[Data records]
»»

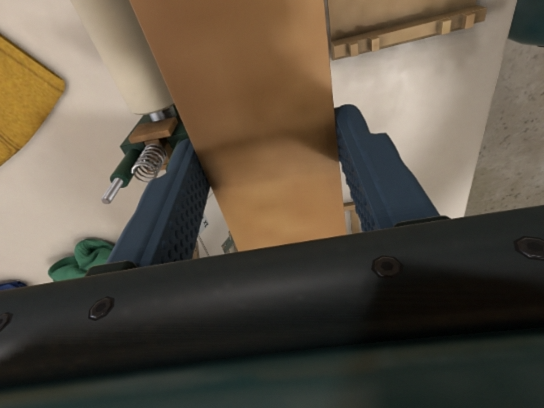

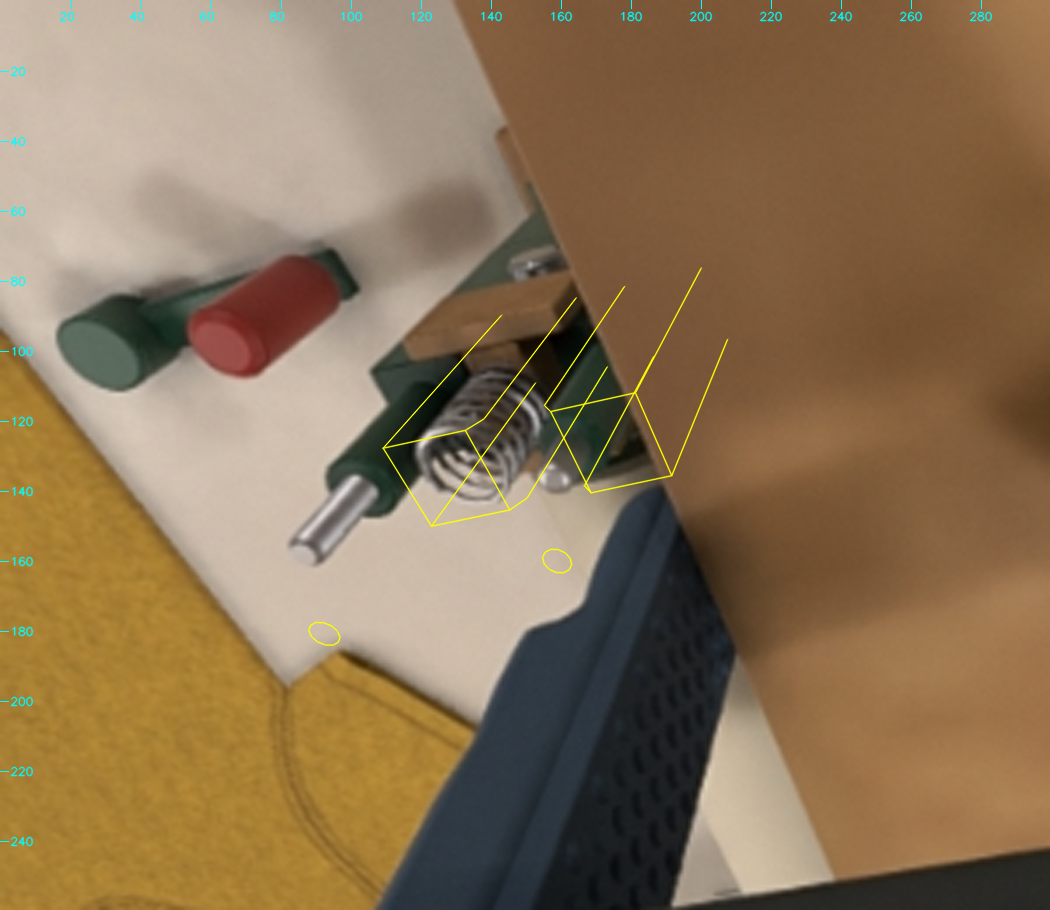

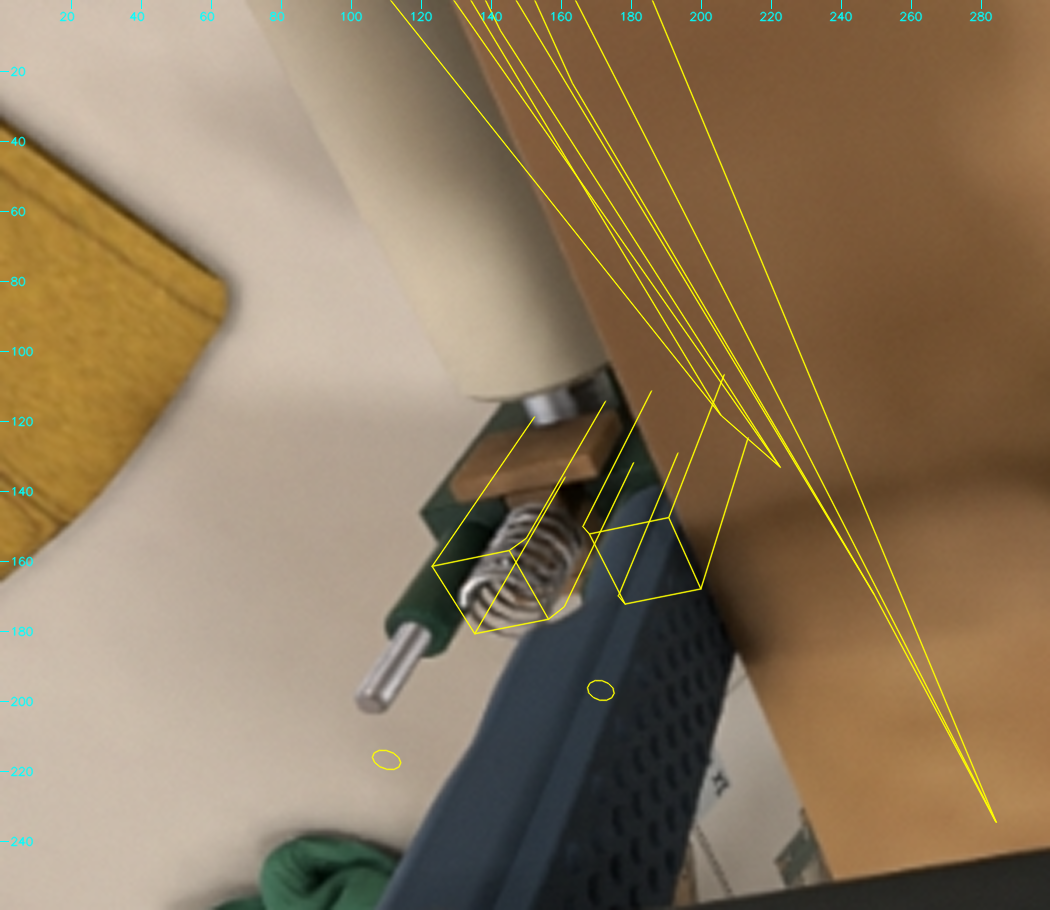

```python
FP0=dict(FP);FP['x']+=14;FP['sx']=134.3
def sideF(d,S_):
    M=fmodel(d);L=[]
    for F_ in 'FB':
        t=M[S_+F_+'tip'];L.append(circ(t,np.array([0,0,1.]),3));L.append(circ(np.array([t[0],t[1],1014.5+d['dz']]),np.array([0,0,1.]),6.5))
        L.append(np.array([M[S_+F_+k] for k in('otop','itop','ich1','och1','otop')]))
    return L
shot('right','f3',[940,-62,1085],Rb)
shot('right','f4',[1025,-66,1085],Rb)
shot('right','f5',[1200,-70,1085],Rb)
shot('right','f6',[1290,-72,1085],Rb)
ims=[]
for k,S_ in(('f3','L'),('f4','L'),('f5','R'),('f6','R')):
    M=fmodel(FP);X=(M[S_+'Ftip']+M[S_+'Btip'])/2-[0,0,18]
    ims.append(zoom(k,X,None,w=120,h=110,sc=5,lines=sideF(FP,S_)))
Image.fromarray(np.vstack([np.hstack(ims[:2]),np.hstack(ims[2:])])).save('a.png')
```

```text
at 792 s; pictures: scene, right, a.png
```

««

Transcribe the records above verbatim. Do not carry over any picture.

```python
FP0=dict(FP);FP['x']+=14;FP['sx']=134.3
def sideF(d,S_):
    M=fmodel(d);L=[]
    for F_ in 'FB':
        t=M[S_+F_+'tip'];L.append(circ(t,np.array([0,0,1.]),3));L.append(circ(np.array([t[0],t[1],1014.5+d['dz']]),np.array([0,0,1.]),6.5))
        L.append(np.array([M[S_+F_+k] for k in('otop','itop','ich1','och1','otop')]))
    return L
shot('right','f3',[940,-62,1085],Rb)
shot('right','f4',[1025,-66,1085],Rb)
shot('right','f5',[1200,-70,1085],Rb)
shot('right','f6',[1290,-72,1085],Rb)
ims=[]
for k,S_ in(('f3','L'),('f4','L'),('f5','R'),('f6','R')):
    M=fmodel(FP);X=(M[S_+'Ftip']+M[S_+'Btip'])/2-[0,0,18]
    ims.append(zoom(k,X,None,w=120,h=110,sc=5,lines=sideF(FP,S_)))
Image.fromarray(np.vstack([np.hstack(ims[:2]),np.hstack(ims[2:])])).save('a.png')
```

```text
at 792 s; pictures: scene, right, a.png
```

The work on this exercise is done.